I.
KONSEP MEDIS
A.
Pengertian
Infark
Miokard Akut (IMA) adalah nekrosis miokard akibat aliran darah ke otot jantung
terganggu.
B.
Fisiologi Sirkulasi Koroner
Arteri koroner kiri
memperdarahi sebagaian terbesar ventrikel kiri, septum dan atrium kiri. Arteri
koroner kanan memperdarahi sisi diafragmatik ventrikel kiri, sedikit bagian
posterior septum dan ventrikel serta atrium kanan. Nodus SA lebih sering
diperdarahi oleh arteri koroner kanan daripada kiri. (cabang sirkumfleks).
Nodus AV 90% diperdarahi oleh arteri
koroner kanan dan 10% diperdarahi oleh arteri koroner kiri (cabang
sirkumfleks). Dengan demikian, obstruksi arteri koroner kiri sering menyebabkan
infark anterior dan infark inferior disebabkan oleh obstruksi arteri koroner
kanan.
C.
Patogenesis
Umumnya IMA didasari
oleh adanya ateroskeloris pembuluh darah koroner.
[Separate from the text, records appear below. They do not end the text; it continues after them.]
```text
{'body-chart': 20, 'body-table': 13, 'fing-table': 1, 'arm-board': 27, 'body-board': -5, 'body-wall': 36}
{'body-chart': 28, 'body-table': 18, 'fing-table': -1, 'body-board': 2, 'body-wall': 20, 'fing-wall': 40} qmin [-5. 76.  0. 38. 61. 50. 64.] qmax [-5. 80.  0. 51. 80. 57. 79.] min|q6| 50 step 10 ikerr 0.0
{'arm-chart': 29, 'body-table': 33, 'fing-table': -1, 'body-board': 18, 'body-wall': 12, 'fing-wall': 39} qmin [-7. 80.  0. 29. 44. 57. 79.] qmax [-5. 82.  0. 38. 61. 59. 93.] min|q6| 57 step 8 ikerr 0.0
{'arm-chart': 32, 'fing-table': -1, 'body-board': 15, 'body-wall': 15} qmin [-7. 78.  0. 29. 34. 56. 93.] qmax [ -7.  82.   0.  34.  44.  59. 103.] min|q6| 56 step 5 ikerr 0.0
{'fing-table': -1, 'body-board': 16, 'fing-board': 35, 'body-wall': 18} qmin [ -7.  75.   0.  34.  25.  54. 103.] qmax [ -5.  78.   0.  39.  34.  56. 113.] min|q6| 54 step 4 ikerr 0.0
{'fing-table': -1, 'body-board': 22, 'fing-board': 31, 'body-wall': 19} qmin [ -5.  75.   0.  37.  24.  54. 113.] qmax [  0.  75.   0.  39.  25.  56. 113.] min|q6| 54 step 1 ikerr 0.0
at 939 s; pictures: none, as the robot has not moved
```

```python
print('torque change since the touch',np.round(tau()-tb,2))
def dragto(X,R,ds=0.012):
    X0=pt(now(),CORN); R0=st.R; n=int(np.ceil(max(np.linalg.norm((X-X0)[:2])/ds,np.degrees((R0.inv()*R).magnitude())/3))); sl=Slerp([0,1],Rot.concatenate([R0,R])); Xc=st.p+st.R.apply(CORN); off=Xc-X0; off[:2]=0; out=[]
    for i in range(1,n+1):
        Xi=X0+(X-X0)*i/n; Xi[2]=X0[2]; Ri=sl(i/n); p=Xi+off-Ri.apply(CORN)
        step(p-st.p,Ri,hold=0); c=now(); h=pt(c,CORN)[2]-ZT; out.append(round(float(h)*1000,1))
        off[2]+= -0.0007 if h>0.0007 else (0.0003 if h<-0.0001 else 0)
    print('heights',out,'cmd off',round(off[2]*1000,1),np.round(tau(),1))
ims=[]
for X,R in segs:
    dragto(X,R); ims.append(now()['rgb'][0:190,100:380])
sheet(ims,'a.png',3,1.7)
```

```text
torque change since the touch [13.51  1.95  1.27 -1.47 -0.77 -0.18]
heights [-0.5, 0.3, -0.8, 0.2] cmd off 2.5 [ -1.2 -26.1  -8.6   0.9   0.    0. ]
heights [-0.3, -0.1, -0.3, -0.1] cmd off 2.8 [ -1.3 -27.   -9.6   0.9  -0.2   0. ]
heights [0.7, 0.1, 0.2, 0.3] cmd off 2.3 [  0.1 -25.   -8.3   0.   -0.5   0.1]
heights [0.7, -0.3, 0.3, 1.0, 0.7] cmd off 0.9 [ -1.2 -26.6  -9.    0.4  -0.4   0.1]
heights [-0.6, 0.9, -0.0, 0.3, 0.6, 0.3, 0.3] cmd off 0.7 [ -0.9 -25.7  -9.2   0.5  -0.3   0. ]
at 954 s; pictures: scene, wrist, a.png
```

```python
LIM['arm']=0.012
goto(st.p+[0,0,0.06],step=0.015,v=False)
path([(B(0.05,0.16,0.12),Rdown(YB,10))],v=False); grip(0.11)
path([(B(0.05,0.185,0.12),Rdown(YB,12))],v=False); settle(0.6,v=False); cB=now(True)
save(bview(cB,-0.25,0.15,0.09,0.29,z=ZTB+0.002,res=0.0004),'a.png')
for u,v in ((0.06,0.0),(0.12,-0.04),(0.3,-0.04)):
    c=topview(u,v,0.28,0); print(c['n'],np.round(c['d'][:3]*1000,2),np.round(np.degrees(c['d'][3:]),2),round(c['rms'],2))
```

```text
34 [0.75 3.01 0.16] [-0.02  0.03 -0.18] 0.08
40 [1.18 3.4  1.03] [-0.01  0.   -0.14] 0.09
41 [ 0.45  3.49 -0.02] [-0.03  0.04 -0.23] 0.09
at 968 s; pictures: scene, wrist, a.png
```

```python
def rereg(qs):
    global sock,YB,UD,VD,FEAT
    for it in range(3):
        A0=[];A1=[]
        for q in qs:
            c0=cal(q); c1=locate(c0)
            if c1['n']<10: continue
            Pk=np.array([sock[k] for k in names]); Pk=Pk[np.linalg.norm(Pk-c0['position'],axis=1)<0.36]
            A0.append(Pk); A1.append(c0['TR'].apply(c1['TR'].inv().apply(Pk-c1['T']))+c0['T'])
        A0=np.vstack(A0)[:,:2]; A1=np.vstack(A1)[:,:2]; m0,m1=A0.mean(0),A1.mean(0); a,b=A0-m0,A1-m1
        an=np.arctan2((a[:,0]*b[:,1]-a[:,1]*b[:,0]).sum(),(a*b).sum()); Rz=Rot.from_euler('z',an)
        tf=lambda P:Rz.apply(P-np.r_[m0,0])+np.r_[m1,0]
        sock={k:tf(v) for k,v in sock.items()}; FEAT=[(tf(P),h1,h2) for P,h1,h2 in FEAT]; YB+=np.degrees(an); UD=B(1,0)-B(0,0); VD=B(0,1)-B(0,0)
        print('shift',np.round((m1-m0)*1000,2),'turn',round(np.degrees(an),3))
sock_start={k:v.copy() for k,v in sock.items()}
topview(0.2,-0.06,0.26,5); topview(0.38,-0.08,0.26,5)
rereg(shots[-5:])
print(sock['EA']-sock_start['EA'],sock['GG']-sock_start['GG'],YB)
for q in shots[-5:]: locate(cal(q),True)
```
Nekrosis miokard akut hampir
selalu terjadi akibat penyumbatan total arteri koronaria oleh trombus yang
terbentuk pada plak aterosklerosis yang tidak stabil, juga sering mengikuti
ruptur plak pada arteri koroner dengan stenosis ringan (50-60%).
Kerusakan miokard
terjadi dari endokardium ke epikardium, menjadi komplit dan ireversibel dalam
3-4 jam. Secara morfologis, IMA dapat terjadi transmural atau sub-endokardial.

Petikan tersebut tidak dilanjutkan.